Memorial do terreiro Ilê Axé Opô Afonjá reabre na quarta-feira

Após passar por requalificação física e concepção de um novo projeto expográfico, o Museu Ilê Ohum Lailai (Casa das Coisas Antigas, em Yorubá) volta à atividade, nesta quarta-feira (16/2), a partir das 11h, no bairro de São Gonçalo do Retiro, em Salvador.
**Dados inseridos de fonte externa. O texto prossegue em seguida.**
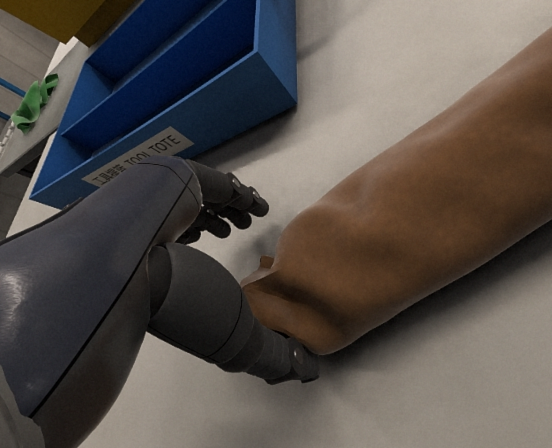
Composto por mais de 750 peças, que fazem parte da história do centenário terreiro de candomblé Ilê Axé Opô Afonjá, o acervo reflete a riqueza da tradição e o prestígio de uma das casas de santo mais importante do Brasil.
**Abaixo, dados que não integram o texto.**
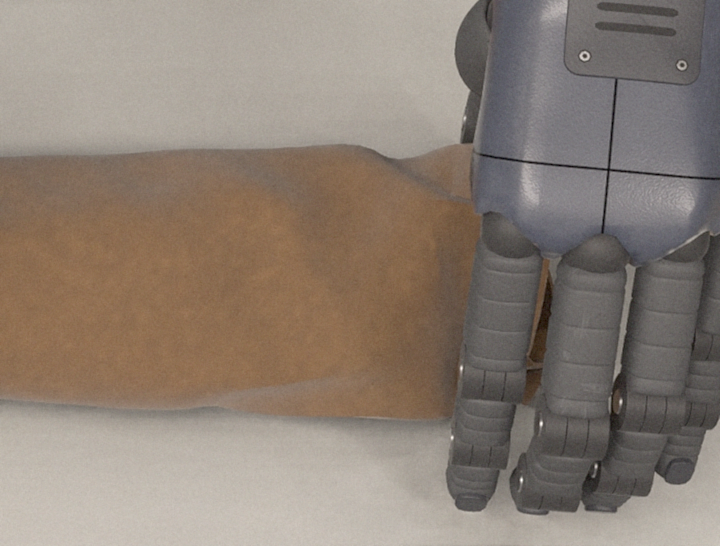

As atividades de readequação, realizadas pela Secretaria de Cultura do Estado (Secult), por meio da Diretoria de Museus do Instituto do Patrimônio Artístico e Cultural da Bahia (Dimus-Ipac), compreendem ainda higienização e restauro. “O museu é um depósito de recordações do Axé e das cinco senhoras que estiveram à sua frente. Mas tudo precisa ser renovado, até o Axé. Por isso, a importância de realizarmos sempre reformas e variações no museu que conta a nossa história. Eu gosto de movimento e meus filhos de santo também”, afirma Mãe Stella de Oxossi, ialorixá responsável pelo terreiro, que completou 100 anos em 2010.

No acervo estão insígnias dos orixás (objetos utilizados durante o culto), utensílios usados no preparo das oferendas, plantas litúrgicas e terapêuticas, instrumentos musicais e documentos do Afonjá, todos eles ligados ao culto, além dos objetos de culto das iyalorixás da casa, em especial, de Mãe Stella. Para o diretor de museus do Ipac, Daniel Rangel, a atuação da Dimus na reabertura do memorial é diferente das realizadas em outros prédios museológicos. “Por estar dentro de um espaço sagrado é preciso um cuidado diferenciado, tanto na realização da exposição quanto na condução de todo o processo”.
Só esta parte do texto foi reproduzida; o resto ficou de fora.